Но их связь всегда оставалась непоколебимой. До сих пор, пока наш отец не заболел, и не проявились различия между тем, как они справляются со стрессом.
Леви немного похож на меня, он хочет встретиться с проблемой лицом к лицу, чтобы решить ее. Калеб… Калеб боится. Думает, что если он просто не будет думать об этом, то все пройдет. Папа не болен, если он не приезжает домой.
Ни один из них не виноват, но я знаю, что однажды Калеб пожалеет о том, что не видел папу чаще, прежде чем тот умрет. Однако, это не мое дело. Я не буду заставлять его справляться с этим так, как, по моему мнению, он должен. Я просто буду рядом, когда все закончится, и помогу собрать осколки.
— Это эгоистично, что он так себя ведет. Он даже с мамой не разговаривает, — в его голосе слышатся нотки яда, когда я смотрю на него.
— Калеб справится с этим своим способом, когда придет время. В этом нет ничего эгоистичного. Дай ему время сделать это самому. Когда он будет готов, он вернется домой, — спокойно говорю я, зачерпывая ложку меда в свой кофе. — А ты? Как ты справляешься?
— Я в порядке, — он бесстрастно пожимает плечами. Это роботизировано и отработано. Наверное, именно так он отвечает маме, также он отвечает папе, друзьям на Восточном побережье, когда они спрашивают.
Может, Калеб и избегает, но Леви отмахивается.
Я подхожу ближе, пока не оказываюсь рядом с ним. Прислонившись спиной к кухонному острову, я смотрю на него сверху вниз, ожидая, что он встретит мой взгляд.
— Лев, посмотри на меня.
После нескольких мгновений молчания он медленно поднимает голову, и наши взгляды встречаются.
— Я не мама. Я не папа. Тебе не нужно так сильно защищаться от меня, — я скрещиваю руки на груди. — Здесь вам позволено грустить. Или злиться. Или радоваться. Чувствуйте все, что вам нужно чувствовать.
Они могут думать, что они мужчины, сильные и живут в мире сами по себе, но они всегда будут моими младшими братьями.
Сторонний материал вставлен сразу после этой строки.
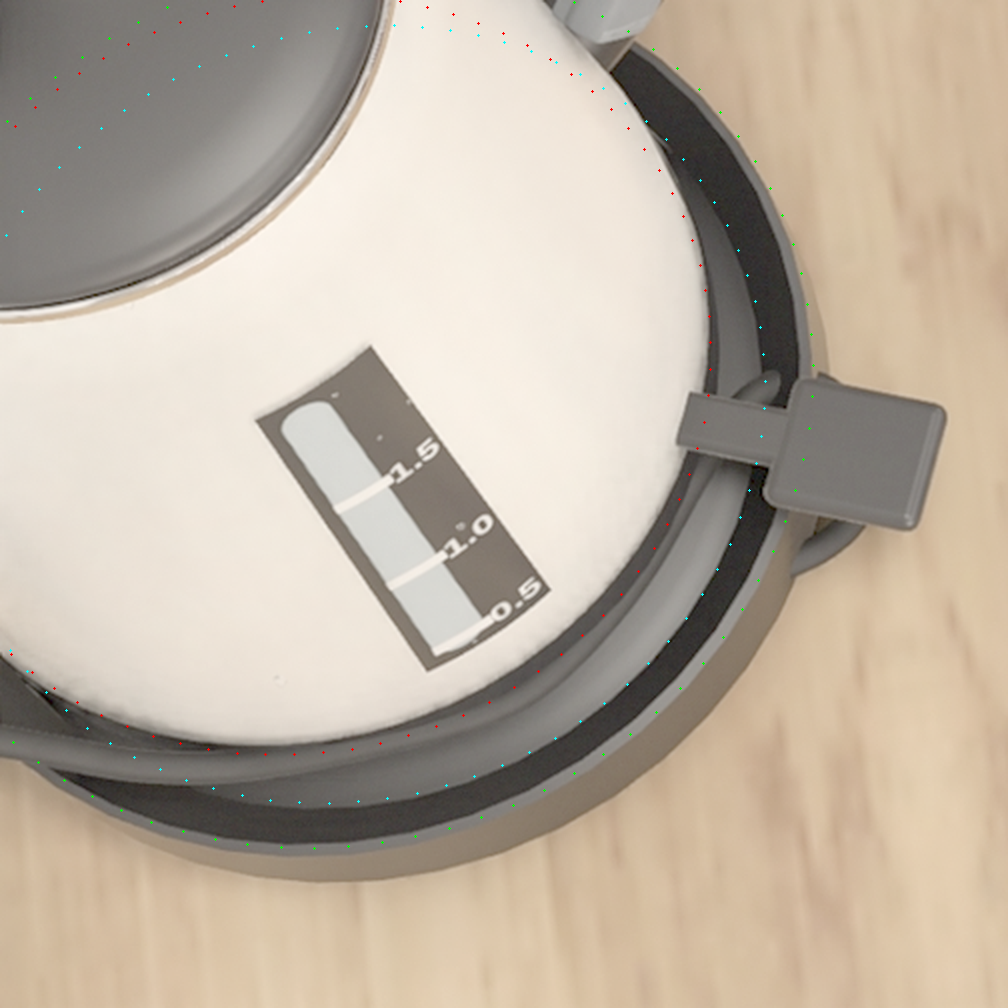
Дети, которым нужно разрешение, чтобы они не были сильными все время.
Его отец умирает прямо у него на глазах; ему позволено сломаться.
— Тебе когда-нибудь было страшно, Сай?
— Все время, — честно говорю я ему.
— Мне тоже, — он тяжело сглатывает. — Я всегда боюсь. Жду звонка, что он умер. Каждый раз, когда звонит мой телефон, я чертовски паникую. Что мы будем делать, когда его не станет?
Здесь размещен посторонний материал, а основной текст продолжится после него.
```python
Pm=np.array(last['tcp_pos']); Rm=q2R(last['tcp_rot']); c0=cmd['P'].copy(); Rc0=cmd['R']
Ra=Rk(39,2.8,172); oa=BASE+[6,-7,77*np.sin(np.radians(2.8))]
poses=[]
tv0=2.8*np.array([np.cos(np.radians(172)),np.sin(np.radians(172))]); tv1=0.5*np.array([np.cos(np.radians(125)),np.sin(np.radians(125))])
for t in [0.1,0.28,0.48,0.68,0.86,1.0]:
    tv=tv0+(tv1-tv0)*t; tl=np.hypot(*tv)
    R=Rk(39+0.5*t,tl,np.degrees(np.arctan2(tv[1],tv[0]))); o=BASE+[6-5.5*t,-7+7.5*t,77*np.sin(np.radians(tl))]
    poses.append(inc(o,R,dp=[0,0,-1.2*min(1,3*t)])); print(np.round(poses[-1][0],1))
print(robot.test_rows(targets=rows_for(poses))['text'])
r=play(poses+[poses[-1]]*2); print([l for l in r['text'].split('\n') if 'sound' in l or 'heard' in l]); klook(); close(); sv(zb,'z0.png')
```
Слезы застилают уголки его глаз, и мне хочется забрать его боль. Хотелось бы найти способ сделать все это лучше, но ничто из того, что я говорю, не может этого исправить.
— Мы будем жить, мы будем помнить его и будем счастливы, потому что это то, чего он хочет для нас. Все, чего он когда-либо хотел. Это будет нелегко, и будут дни, когда тебе будет труднее, чем другим, но научиться любить память о ком-то, кого ты потерял, это то, что помогает. Просто нужно время.